JONES: The chain of custody really is remarkable. And you talked about a number of different electronic solutions--technology that can help to mitigate some of that risk. One thing that you mentioned was radiofrequency labeling, electronic labeling, another might be digital witnessing. Can you talk about that at all?
KATZ: Absolutely! I think organization of data in the REI practice and the IVF lab has never been more important and on the simplest level, it's because the organization of data allows you really to specifically choose the best embryo for transfer or later come back and look at the data and try to develop a better treatment plan if the first cycle failed. So organization the data is really important. It's much harder to organize data on paper or paper charts, then it would be an electronic medical records. So electronic medical records, not only organizes the data better, but it plays a tremendous role in multiple check mechanisms that offer patient protection. For instance, if the physician or nurse orders a laboratory test, the electronic medical record has a double check mechanism to make sure that result is put in the patient's electronic chart and that the value is normal. The patient has been contacted. The test has been signed off on. It's really important. The second part of many parts of the EMR protection is also digital witnessing because there needs to be some chain of custody if I can use that term again or digital witnessing. Yes, it's important for witnessing to occur in very important areas of REI medicine. But, that witnessing also has to be documented and the EMR can play a very strong role in that documentation that the transfer between plates, or tubes, or catheters has been cracked. So, long-winded answer, I think the EMR plays a really strong role in the protection of the practice of medicine, well beyond just the electronic attainment of patient information.
JONES: Where does biometrics play into all of this? I know that something that eIVF has been talking a lot about, I wanted to have Jawid on the show as well.
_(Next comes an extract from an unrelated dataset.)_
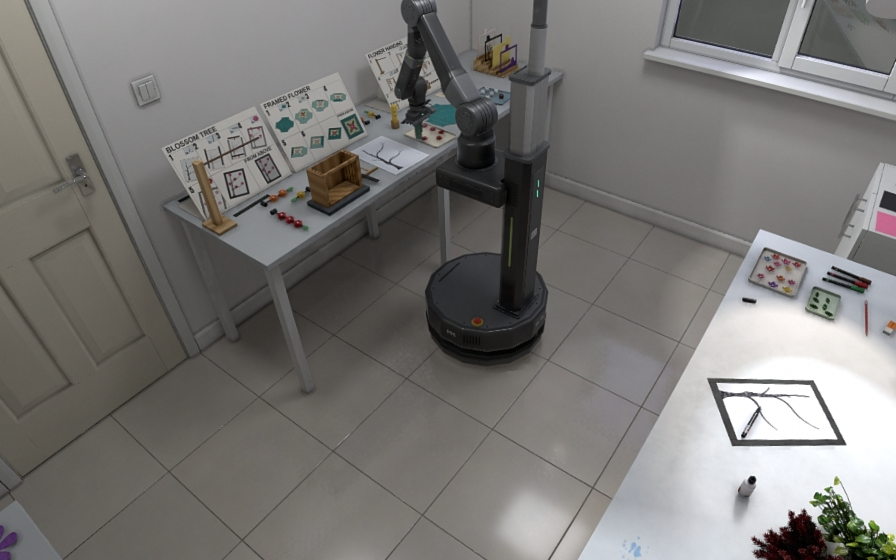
But I figured I could at least ask you a little bit about biometrics. It’s something that Jawid’s been talking about a lot, and being extremely integral to the safety of the lab. How is biometrics implemented for mitigating risk in the lab?
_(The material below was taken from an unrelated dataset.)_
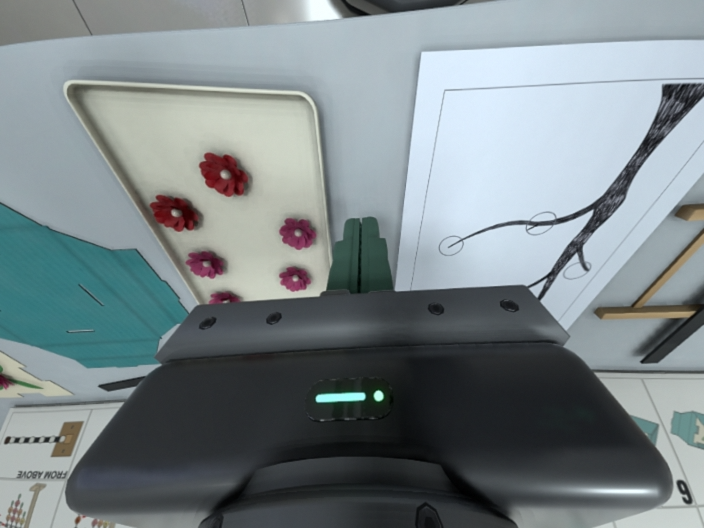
KATZ: Well, I think Jawid would be better to explain his view on biometrics, but a view from 30,000 feet is really--any correlative data that we can promote in the IVF lab to stay on top of where the gametes, where the embryos are in terms of development of the cycle, is monumentally important. And so I've always supported eIVF in their biometrics platform. I think any modern technology of data surveillance or data collection and organization is really good for the IVF lab. Years ago, there used to be a logbook and lab directors would scribble names or identifiers or birth dates in a log book and that was all we had. Maybe there was an Excel spreadsheet, but now the world has really changed. The safety of the storage of cryopreservation of gametes and embryos and the identification of those gametes and embryos is light years advanced to where it was 20 years ago.
JONES: I don't know if you have an opinion about this, but I tend to have this sort of feeling that I have no idea if it's justified by any sort of data, but we think of technology as reducing human error, because it does greatly. It seems to me--again, this could be completely unfounded--but it seems to me that perhaps the danger of larger incidents happening once could be greater because of using digital solutions. If something goes wrong, you know, we are a marketing company. We use Facebook and Instagram. It seems like Instagram goes down once a week it seems, and this is one of the largest companies in the consumer space. The chairman of the Fed, Jerome Powell, I believe, says that his biggest concern is security breach at an international level into our very banking system of the fed. And so as we move to eliminate human error using technology, is there risk for larger incidents that might go wrong?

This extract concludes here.